Telemedicine, Urban Style
Blair, Keith J., Distance Learning
A mode of medicine traditionally reserved for patients with limited access to healthcare is now being used in urban and suburban childcare centers, and many of the centers are within a few miles of a healthcare provider. Telemedicine is bridging the gap of geography in Rochester, New York, childcare centers. A patient's physical distance from a healthcare provider is no longer the principal determinate for the mode of health care provided. Telemedicine urban style is designed to enable treatment for common medical conditions that disrupt a child's attendance at childcare. The University of Rochester Medical Center's Golisano Children's Hospital, in conjunction with TeleAtrics, Inc., deployed a telemedicine network in Rochester. The Health-e-Access telemedicine network is designed to reduce childcare and school absences resulting from illness. By making healthcare for urban and suburban children readily available, the Health-e-Access program allows childcare centers and doctors to work together to integrate telemedicine into existing day-to-day healthcare practices (Strong Health, n.d.).
WHAT IS TELEMEDICINE?
The term telemedicine derives from the Greek tele meaning "at a distance" and the word "medicine," which itself derives from the Latin mederi, meaning "healing." The American Telemedicine Association (n.d.) Web site defines telemedicine as the "the use of medical information exchanged from one site to another via electronic communication for the health and education of the patient or healthcare provider and for the purpose of improving patient care." A search of the literature reveals that telemedicine as a practice has been in place since the early 1960s.
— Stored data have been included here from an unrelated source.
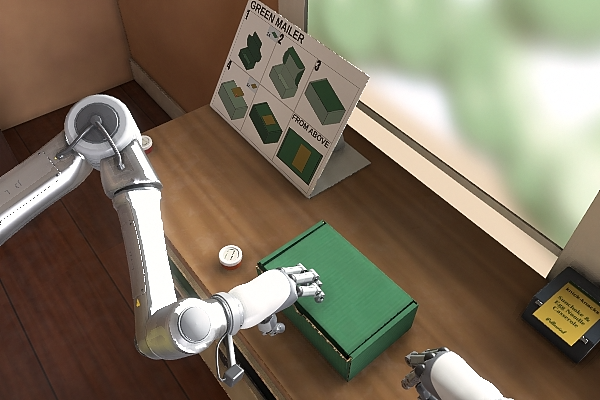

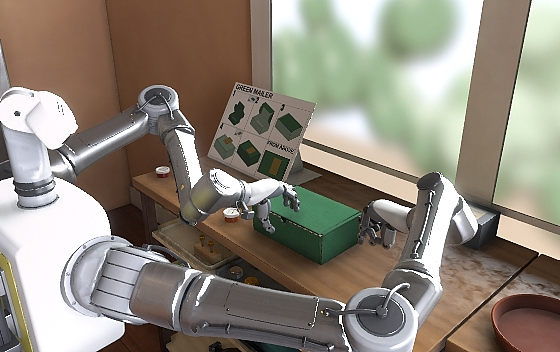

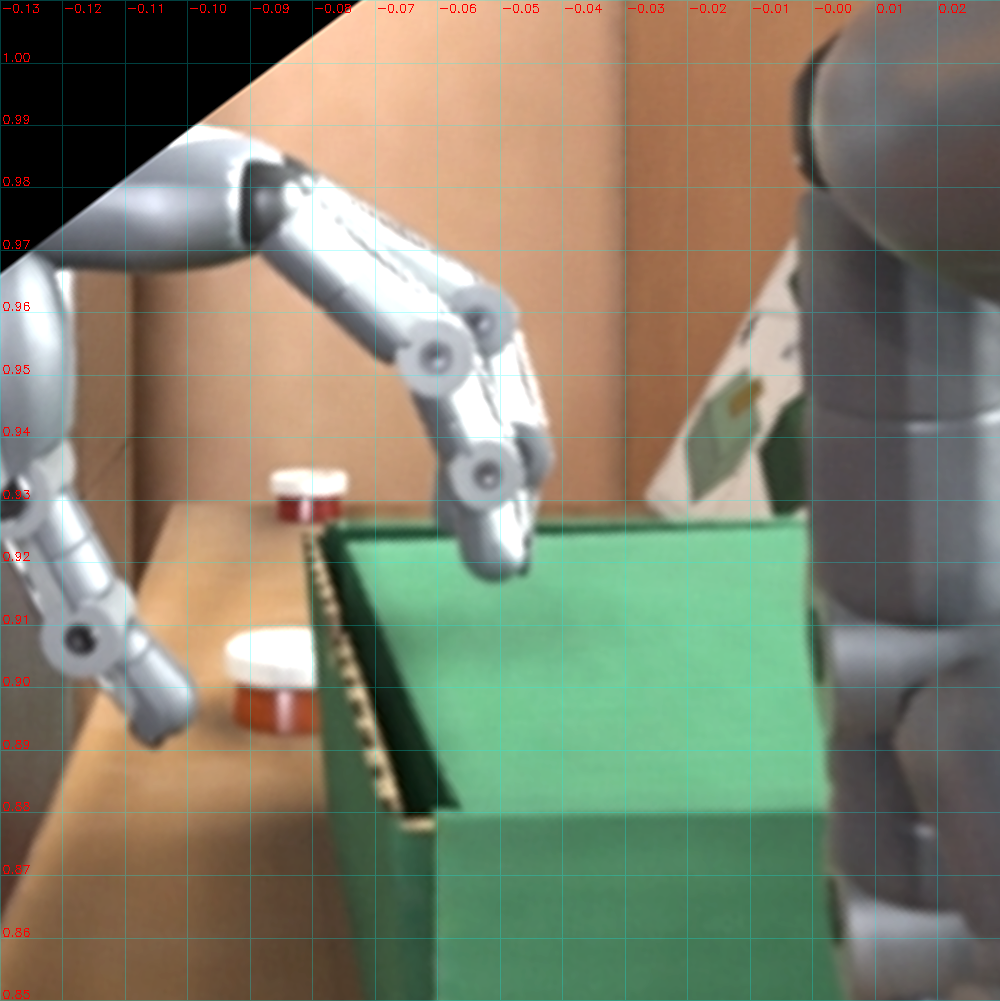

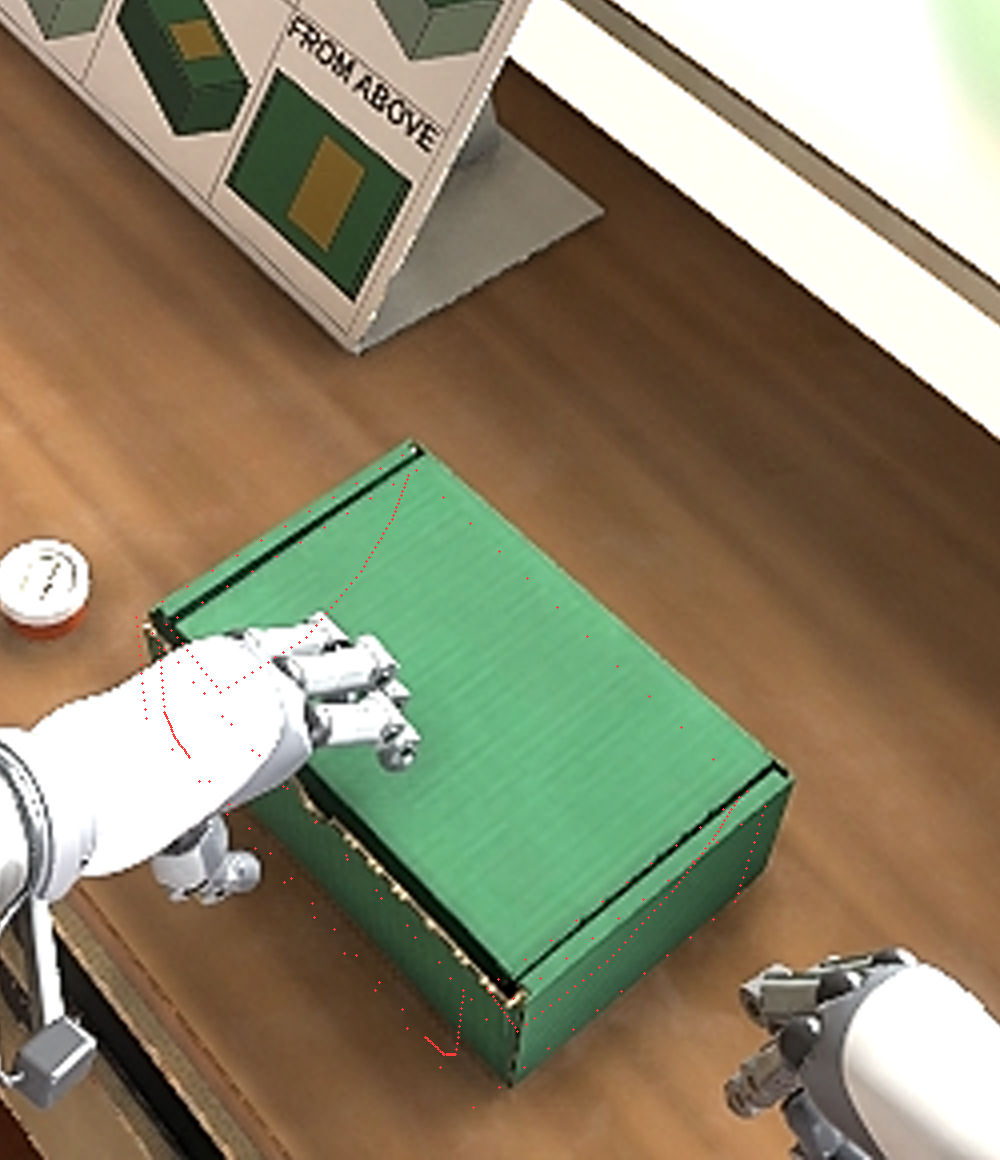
Until the mid 1960s, telemedicine was primarily conducted using land-based technology. One of the first telemedicine programs in the United States to use more advanced technology was established between Massachusetts General Hospital and Logan International Airport Medical Station in 1967. The cooperative relationship provided occupational health services to airport employees and delivered emergency care and medical attention to travelers. Physicians at Massachusetts General Hospital provided medical care to patients at the airport using a two-way audiovisual microwave circuit. Evaluation, diagnosis, and treatment of the patients were made by participating personnel and independent physician observers. Analysis was also made of the accuracy of microwave transmission. Inspection, auscultation, and interpretation of roentgenograms and microscopic images were also performed. Necessary hands-on procedures were performed by the medical station nurse-clinicians (Brown, 1995).
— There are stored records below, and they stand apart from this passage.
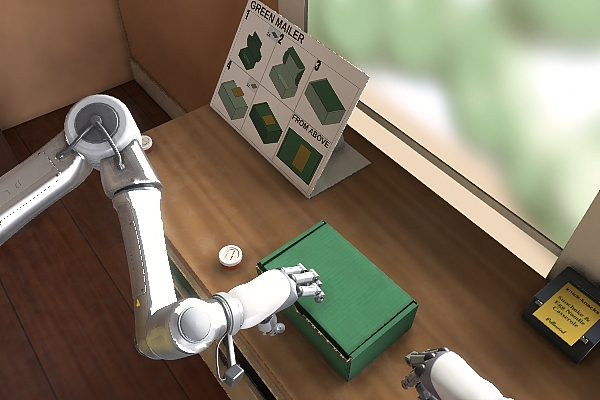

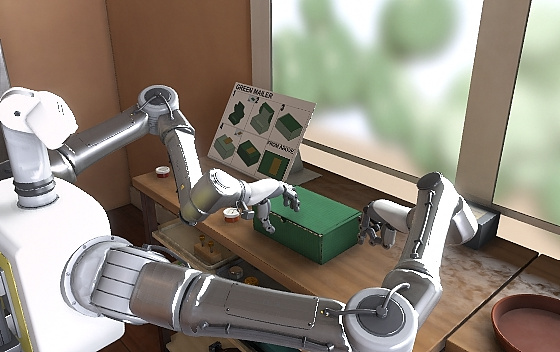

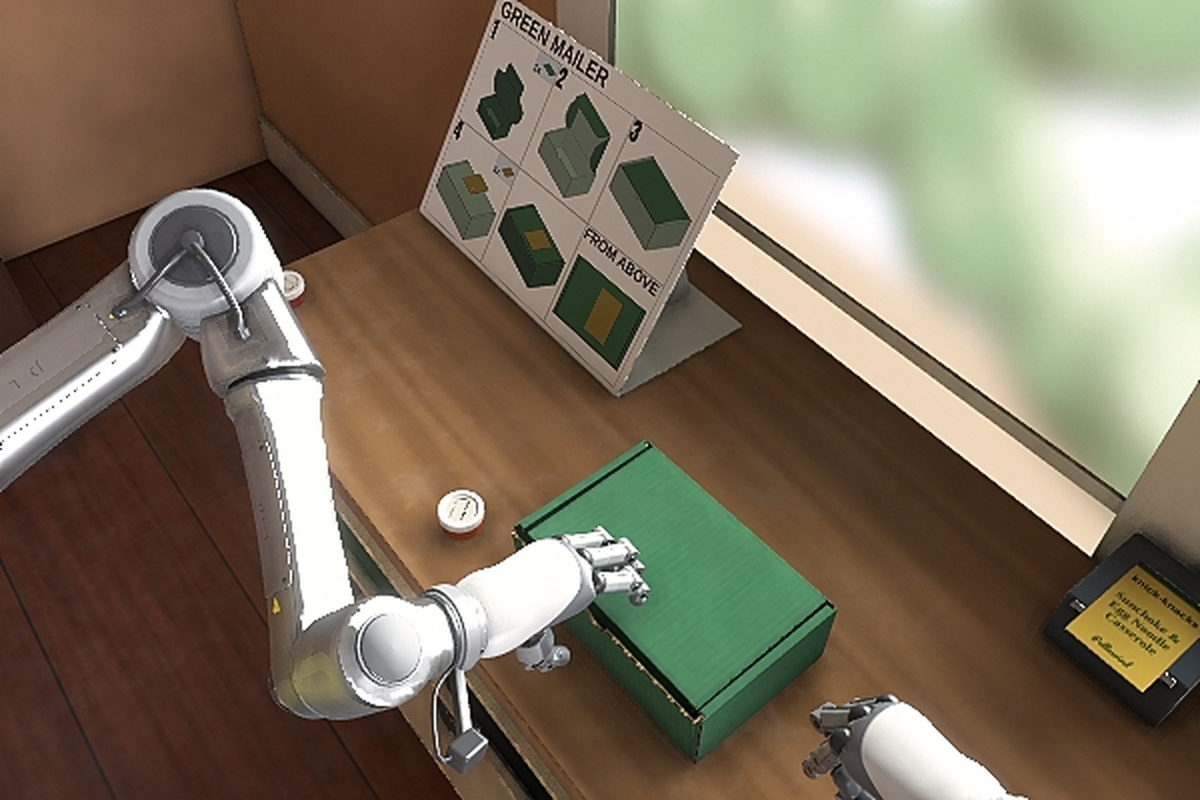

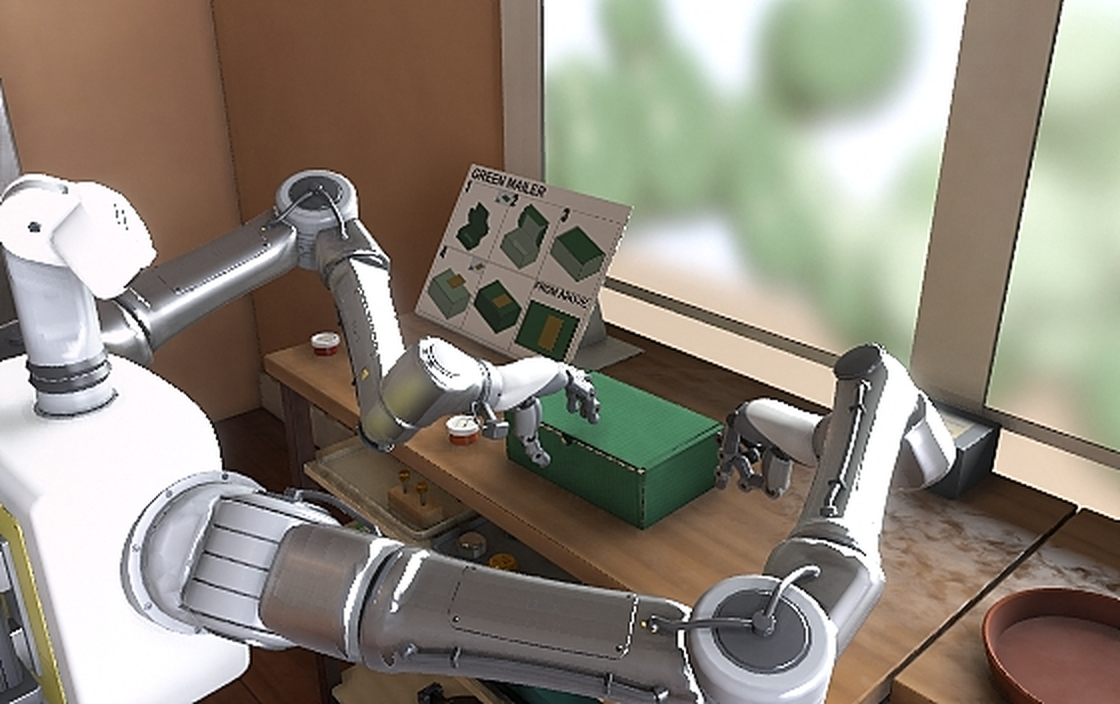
The practice of telemedicine has expanded to include a full spectrum of health sciences including rehabilitation occupational therapy, physical therapy, speech-language pathology, audiology, pharmacy, health promotion, dentistry, nursing, as well as medicine. The technology of telemedicine can be subdivided into four general areas: (1) medical support, training, and teleconferencing services for doctor-to-doctor consultation; (2) involves a disparate set of applications using communications for medical services such as centralized intensive care unit monitoring and shipping radiology images around the world for analysis which is also considered to be under the umbrella of telemedicine; (3) chronic care home-monitoring technology; and (4) the telemedicine which can best be described as a system platform application of telemedicine with all necessary software based workflows and system support for providing real-time and/or store-and-forward capabilities for providing acute care.
Two important factors influenced the expansion of telemedicine beyond its early applications for patients with remote access to health services using telephones or microwave circuit technology. First, the personal and professional use of highspeed, high-bandwidth telecommunications systems has become commonplace-low-cost, high-resolution, Internet-based video conferencing systems are available for purchase online or in electronic chain stores. …
The rest of this article is only available to active members of Questia
Already a member? Log in now.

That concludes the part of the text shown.